Don’t play with your health

Slipping out a smoke from a pack can now be a self-humiliating public experience for smokers. Their carton of cigarettes certainly won’t be the same impressively designed packs that it used to be. Starting yesterday, May 31, which was observed as World No Tobacco Day, tobacco product packages will be anything but inviting.

Adhering to government order, all tobacco products in the country will have to carry pictorial warnings of the health effects of lighting up. These images will be anything but pleasant, images such as diseased lungs, blocked arteries, cancer-affected areas of the body etc are already used as graphic warningson tobacco products in various countries around the globe.

The Population Services International (PSI) along with HRIDAY – SHAN (Health Related Information Dissemination Amongst Youth – Student Health Action Network) organised a play in a city mall to encourage people to support pictorial warnings on tobacco products. The idea was ‘infotainment’, where people would be entertained and informed at the same time. The play was performed by a group of zealous young amateur theatre artistes from the group, Mukta foundation. The play had in it a typical college situation, where youngsters battle peer pressure to smoke.

But fortunately in the play there are few voices of reason in the peer group who show a prospective smoker the truth about smoking. “The best part about this play is the fact that all of us in the group are between the ages of 18 and 20. We go through the same kind of peer pressure as anyone else in college, but we are here to tell teenagers not to pick up this deadly habit,” says a very optimistic Vivian Roger, one of the members of the team who feels that 99 per cent of those who watched the play will snuff the puff.

Vinay N, who is also part of the play, feels that the focus of the play and the initiative isn’t just to get smokers to stop, but to stop young people from picking up the habit: “There are around 5,500 people who give smoking a try every day and it’s these people also that we are targeting. We want them to stop before they try their first puff.”

Krupa SK, another young theatre artiste, talking about being part of the play says, “Visuals always have a far greater impact than words. That’s why I think the pictorial warnings will have a great response.

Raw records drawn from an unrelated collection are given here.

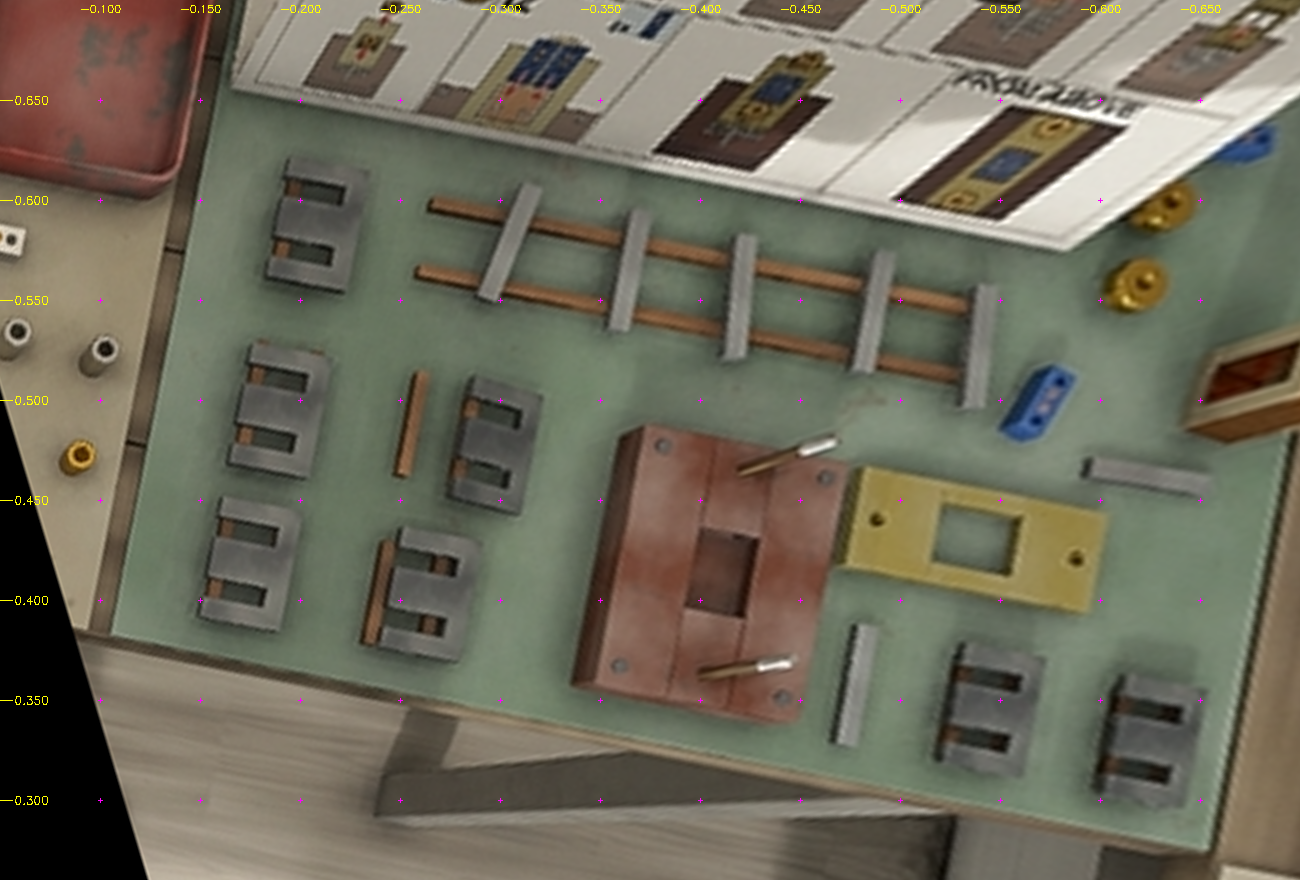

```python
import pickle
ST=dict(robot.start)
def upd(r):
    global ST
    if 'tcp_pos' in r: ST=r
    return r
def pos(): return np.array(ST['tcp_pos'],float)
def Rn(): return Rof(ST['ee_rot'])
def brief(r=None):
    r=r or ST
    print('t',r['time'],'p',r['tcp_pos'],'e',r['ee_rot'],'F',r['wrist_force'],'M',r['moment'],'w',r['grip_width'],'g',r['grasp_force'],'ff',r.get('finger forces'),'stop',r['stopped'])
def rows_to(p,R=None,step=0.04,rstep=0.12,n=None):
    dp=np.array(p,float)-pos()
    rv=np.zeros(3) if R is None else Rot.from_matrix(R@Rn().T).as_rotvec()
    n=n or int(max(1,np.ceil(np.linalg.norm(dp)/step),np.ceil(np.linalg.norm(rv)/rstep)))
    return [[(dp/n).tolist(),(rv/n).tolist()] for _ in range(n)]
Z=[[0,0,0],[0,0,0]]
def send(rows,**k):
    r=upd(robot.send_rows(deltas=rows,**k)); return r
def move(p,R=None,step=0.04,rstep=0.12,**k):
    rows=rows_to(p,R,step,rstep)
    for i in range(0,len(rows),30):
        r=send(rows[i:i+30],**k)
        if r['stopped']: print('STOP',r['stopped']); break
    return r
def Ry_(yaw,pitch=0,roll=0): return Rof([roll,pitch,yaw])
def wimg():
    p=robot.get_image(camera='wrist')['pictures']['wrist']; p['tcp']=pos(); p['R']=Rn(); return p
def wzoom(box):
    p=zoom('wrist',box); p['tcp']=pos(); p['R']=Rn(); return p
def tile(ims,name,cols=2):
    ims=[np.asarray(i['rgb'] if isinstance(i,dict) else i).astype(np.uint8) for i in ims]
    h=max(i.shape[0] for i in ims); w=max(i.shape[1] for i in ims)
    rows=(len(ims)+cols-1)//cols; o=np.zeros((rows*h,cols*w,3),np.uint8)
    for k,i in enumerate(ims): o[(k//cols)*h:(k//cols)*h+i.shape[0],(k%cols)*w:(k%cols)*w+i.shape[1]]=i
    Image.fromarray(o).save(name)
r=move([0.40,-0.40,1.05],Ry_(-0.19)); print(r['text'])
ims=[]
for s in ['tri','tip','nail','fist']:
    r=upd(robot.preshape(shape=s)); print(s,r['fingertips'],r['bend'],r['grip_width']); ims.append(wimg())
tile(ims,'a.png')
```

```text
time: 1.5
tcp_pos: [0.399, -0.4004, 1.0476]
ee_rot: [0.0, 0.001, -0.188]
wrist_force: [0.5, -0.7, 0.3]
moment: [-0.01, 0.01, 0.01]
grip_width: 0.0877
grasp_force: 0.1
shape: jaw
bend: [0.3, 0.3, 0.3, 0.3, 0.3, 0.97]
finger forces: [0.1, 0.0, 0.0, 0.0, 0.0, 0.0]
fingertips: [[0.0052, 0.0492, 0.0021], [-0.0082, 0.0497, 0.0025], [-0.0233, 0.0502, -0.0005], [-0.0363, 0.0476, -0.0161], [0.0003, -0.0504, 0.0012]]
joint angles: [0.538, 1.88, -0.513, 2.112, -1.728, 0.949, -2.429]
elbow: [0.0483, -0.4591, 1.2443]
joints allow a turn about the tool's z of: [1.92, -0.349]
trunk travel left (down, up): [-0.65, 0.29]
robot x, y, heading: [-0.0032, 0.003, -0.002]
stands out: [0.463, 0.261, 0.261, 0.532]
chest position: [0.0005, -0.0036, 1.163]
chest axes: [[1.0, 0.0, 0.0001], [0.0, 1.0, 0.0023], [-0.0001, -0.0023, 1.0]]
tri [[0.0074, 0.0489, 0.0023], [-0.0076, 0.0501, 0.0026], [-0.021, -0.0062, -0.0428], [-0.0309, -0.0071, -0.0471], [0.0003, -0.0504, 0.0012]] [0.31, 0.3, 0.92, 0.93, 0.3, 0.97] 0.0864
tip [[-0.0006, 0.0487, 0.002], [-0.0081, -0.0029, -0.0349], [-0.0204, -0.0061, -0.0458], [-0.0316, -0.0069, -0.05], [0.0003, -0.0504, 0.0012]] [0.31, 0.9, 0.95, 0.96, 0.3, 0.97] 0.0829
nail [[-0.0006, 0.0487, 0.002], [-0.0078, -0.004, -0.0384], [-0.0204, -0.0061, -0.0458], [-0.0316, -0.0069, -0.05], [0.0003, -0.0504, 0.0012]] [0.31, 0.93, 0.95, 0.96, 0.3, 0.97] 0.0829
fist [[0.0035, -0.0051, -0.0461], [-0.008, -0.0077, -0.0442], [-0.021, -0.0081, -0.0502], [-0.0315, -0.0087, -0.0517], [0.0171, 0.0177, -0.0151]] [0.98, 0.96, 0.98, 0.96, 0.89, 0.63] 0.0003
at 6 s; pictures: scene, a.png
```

Also, that’s precisely the reason why we have chosen to enact a play instead of just telling people verbally, we are certain that a play will be accepted more willingly by people and many will remember what they have seen.”

Umesh Yadav, a volunteer in the initiative, giving a thumbs up to the rule of pictorial warning on tobacco products says, “The difference between the law against smoking in public spaces and pictorial warnings is that this will be more personal and will make a smoker think about what he is doing to his body. A smoker will himself feel repulsed and he may be embarrassed to pull out a pack of cigarettes in front of friends and family.”

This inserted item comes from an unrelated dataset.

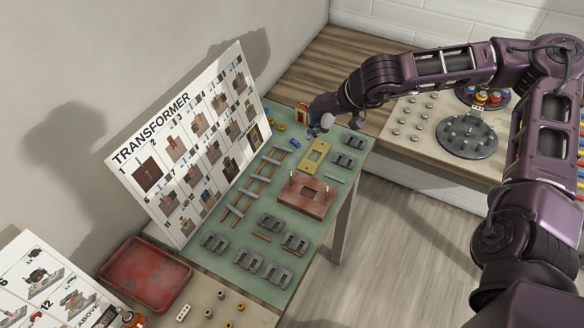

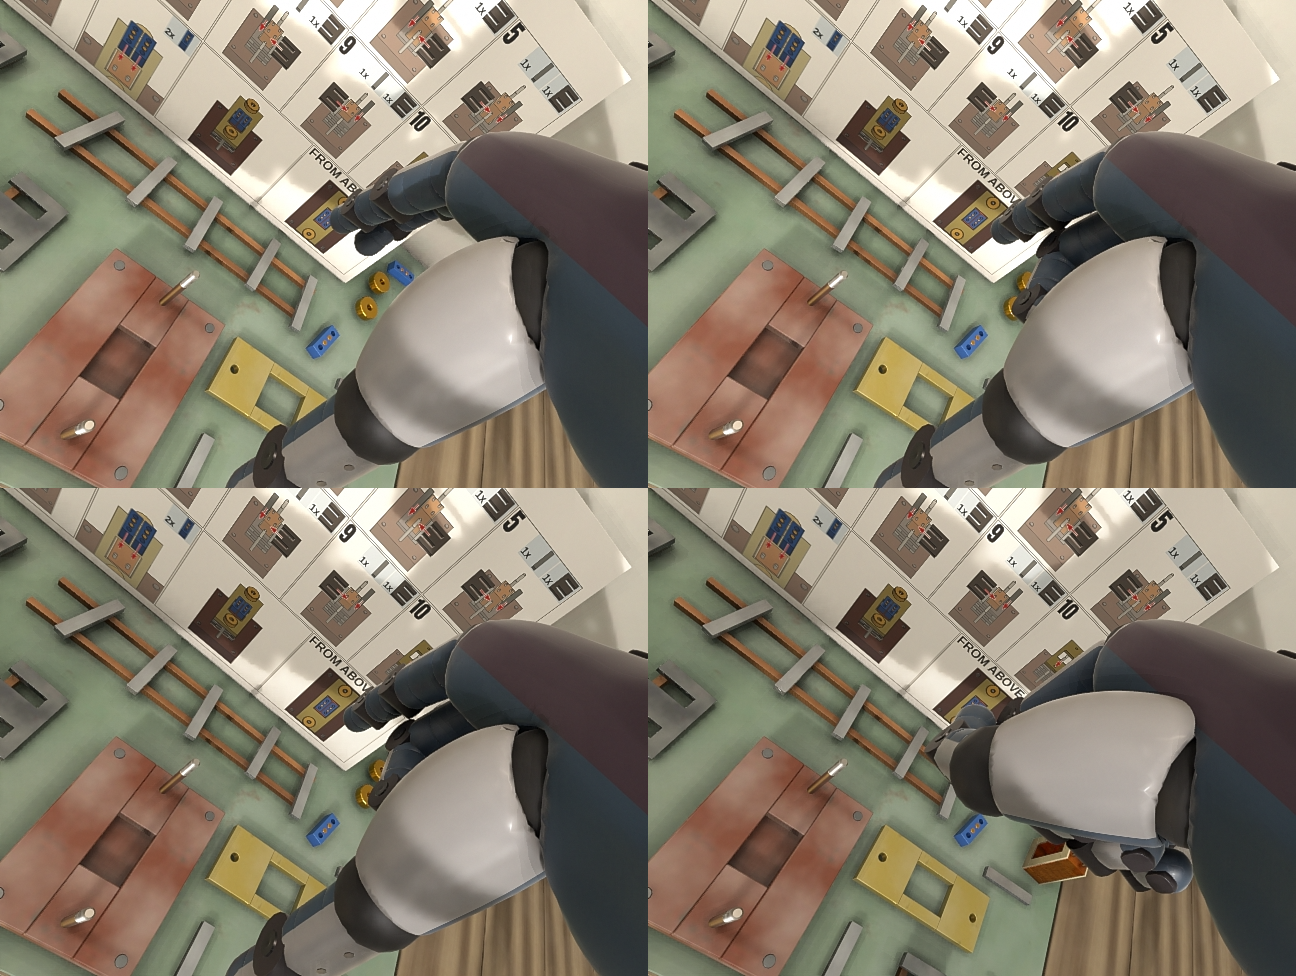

Another supporter of the pictorial warnings on tobacco products is Kiran Thejaswi from PSI. Thejaswi feels that the step will definitely deter urban youth from taking up the habit. “Forty per cent of space on a cigarette carton or a tobacco product now has to have graphic warnings on them, and if this is not followed, people can definitely take action. More than just repelling smokers, this step will help keep those who might have contemplated giving in to peer pressure and begin smoking.”

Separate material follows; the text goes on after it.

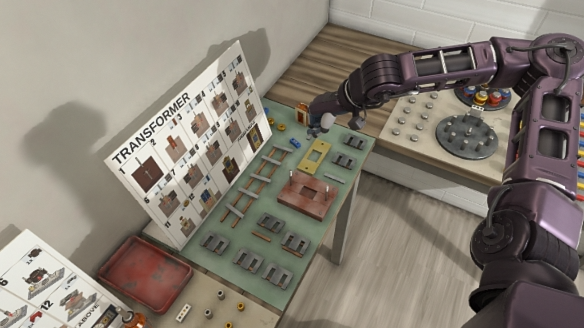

Niranjan H, another volunteer from the play, warns that the fuss isn’t only about cigarettes: “We want everyone using tobacco in whichever form to kick the habit, this isn’t only about cigarettes.” He further gives out interesting facts that he found out while preparing for the play: “Fifty per cent of tobacco users will die due to tobacco-related deaths and India has the largest number of patients suffering from oral cancer.”
He then concludes with the apt signature line of the play: “Choose life, not tobacco.”